Isna Rifka Sri Rahayu ยท Jumat, 09 November 2018 - 11:00 WIB
Dorong Kepatuhan Bayar Pajak, Menkeu Edukasi Lewat Pendidikan

Menteri Keuangan Sri Mulyani Indrawati (tengah) dan Direktur Jenderal Pajak Robert Pakpahan (Kanan). (Foto: iNews.id/Isna Rifka)

JAKARTA, iNews.id - Direktorat Jenderal Pajak (DJP) Kementerian Keuangan (Kemenkeu) menandatangani nota kesepahaman (Memorandum of Understarding/MoU) dan kerja sama dengan Kementerian Agama, Kementerian Dalam Negeri, dan Lembaga Ilmu Pengetahuan Indonesia (LIPI). Hal ini sebagai upaya membangun dan menumbuhkan kesadaran dan kepatuhan pajak kepada masyarakat.

Direktur Jenderal Pajak Robert Pakpahan mengatakan, MoU ini nantinya mendasari berbagai kegiatan edukasi pajak yang tertib, terstruktur, dan sistematis. Dia berharap upaya ini akan berlangsung berkelanjutan sehingga kepatuhan pajak dapat ditingkatkan di masa depan.

"Seminggu ini telah kami laksanakan sebagai bentuk kegiatan pendekatan pengajaran kepatuhan pajak dari sisi edukasi sadar pajak kepada future tax payers," ujarnya sebelum penandatanganan MoU di Kantor Pusat DJP, Jakarta, Jumat (9/11/2018).

Selain nota kesepahaman, DJP juga memperluas kerja sama pendidikan pajak melalui Universitas Terbuka, Pusat Data dan Informasi llmiah LIPI, serta Direktorat Jenderal Pengembangan Ristek Kemenristekdikti.

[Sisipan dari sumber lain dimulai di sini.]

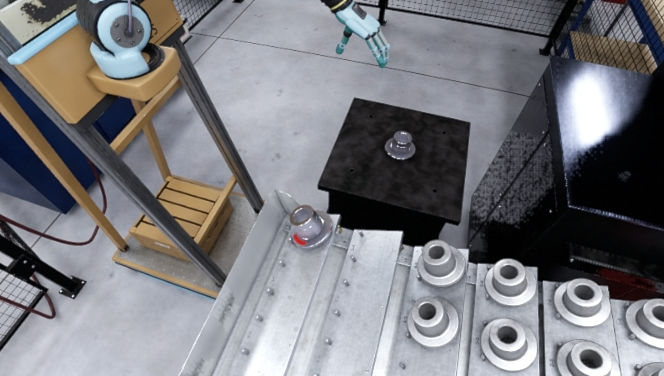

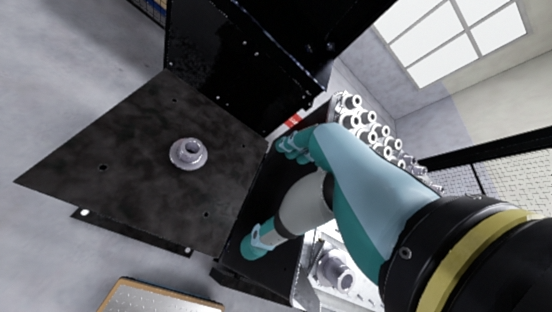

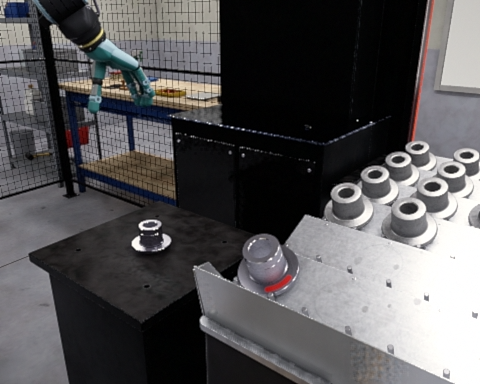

Pada saat yang sama, Menteri Keuangan Sri Mulyani Indrawati mengatakan, inklusi perpajakan merupakan rangkaian upaya untuk meningkatkan kesadaran dan pemahaman tentang pajak. Pasalnya, kontribusi penerimaan pajak masih kecil yaitu hanya 70 persen dari total penerimaan negara.

"Kalau dilihat dari tax ratio masih dibawah 15 persen selama lima tahun terakhir kita berkutat antara 10-12 persen ini artinya masih banyak potensi kita membayar pajak," ucapnya.

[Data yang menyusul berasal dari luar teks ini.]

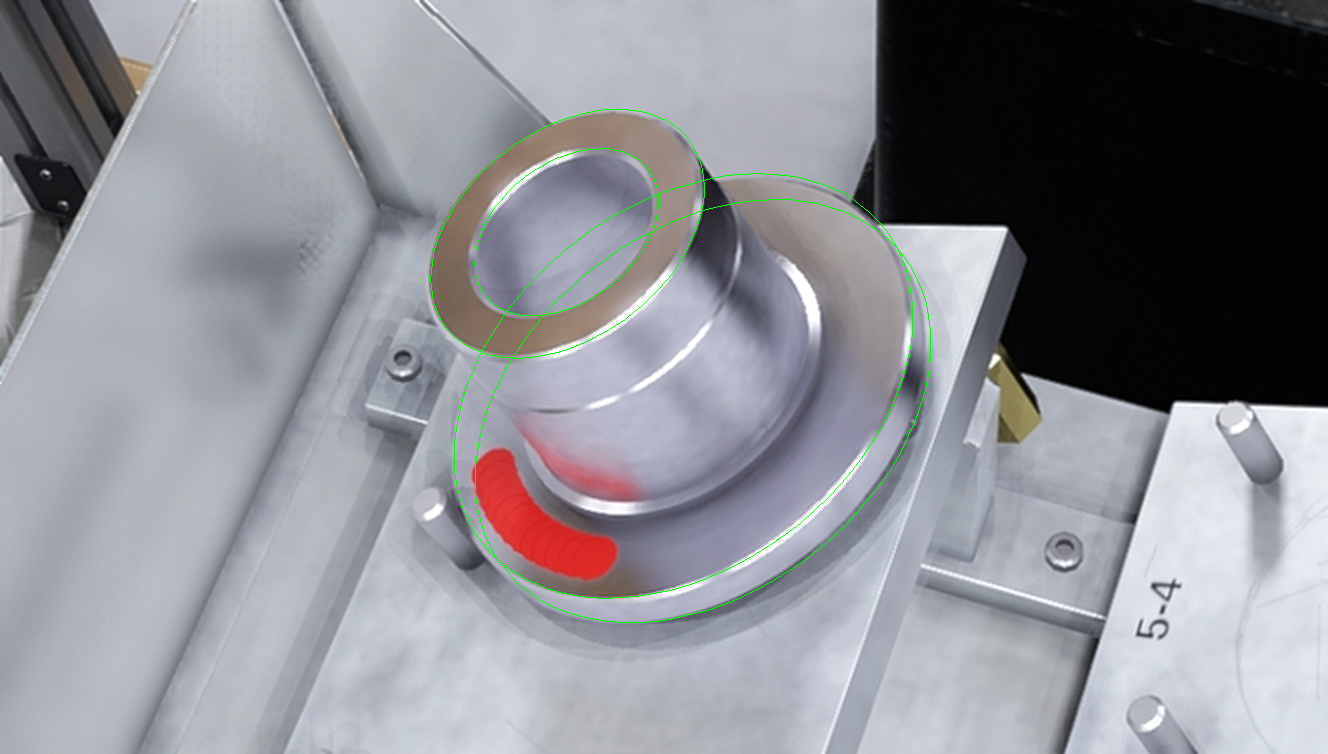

Menurut dia, edukasi dan pemehaman mengenai pentingnya pembayaran pajak menjadi strategi penting untuk meningkatkan penerimaan negara. "Kalau kita lihat pendapatan negara yang sekarang kita kumpulan sekitar 11-12 persen itu menggambarkan potensi yang masih sangat besar," kata dia.

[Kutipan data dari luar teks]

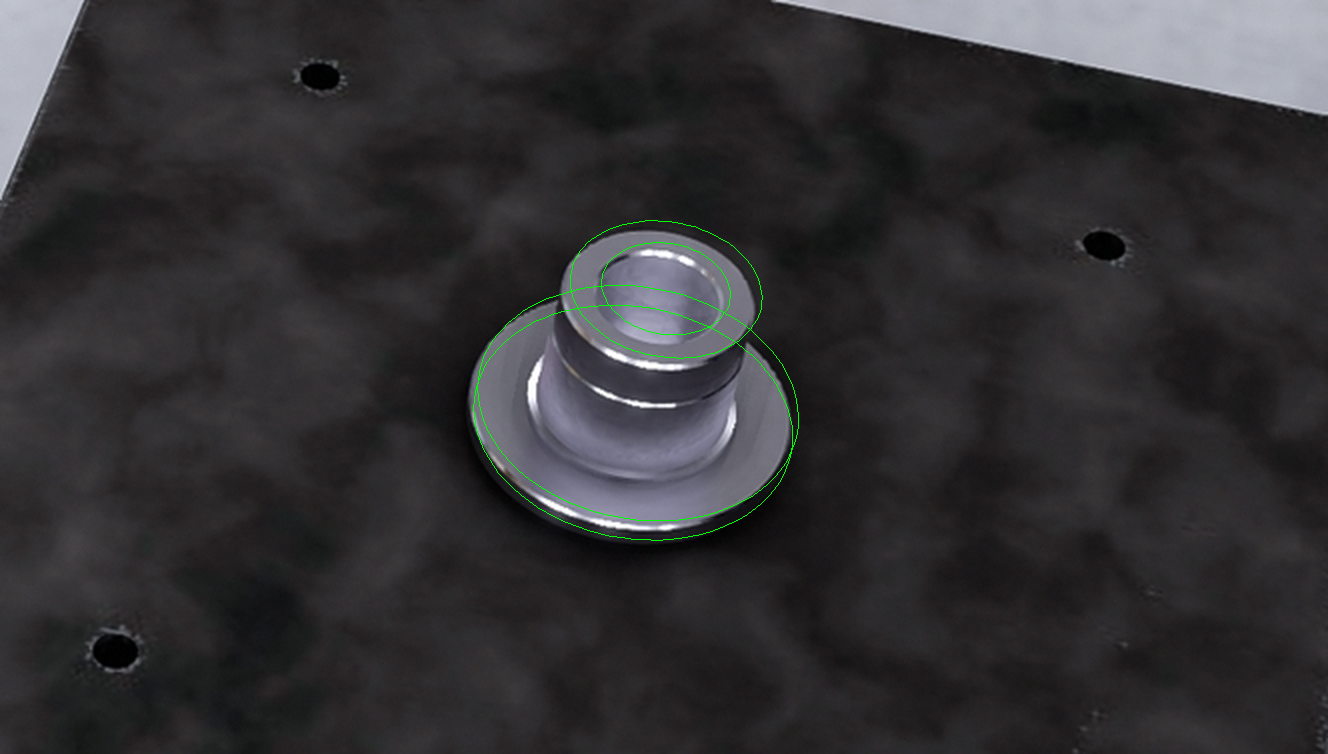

Kerja sama ini dilakukan di Kantor Pusat DJP dan diikuti dengan kegiatan Pajak Bertutur yang dilaksanakan serentak di seluruh unit kerja DJP di seluruh Indonesia di mana petugas pajak melakukan langsung di sekolah kepada anak-anak peserta didik.

Kegiatan yang dilaksanakan hari ini merupakan bagian dari puncak rangkaan acara Pekan lnklusi Kesadaran Pajak 2018 yang dilaksanakan pada 5-9 November 2018 dalam rangka peringatan Hari Pajak dan Kampanye Program lnkusi Kesadaran Pajak dalam Pendidikan.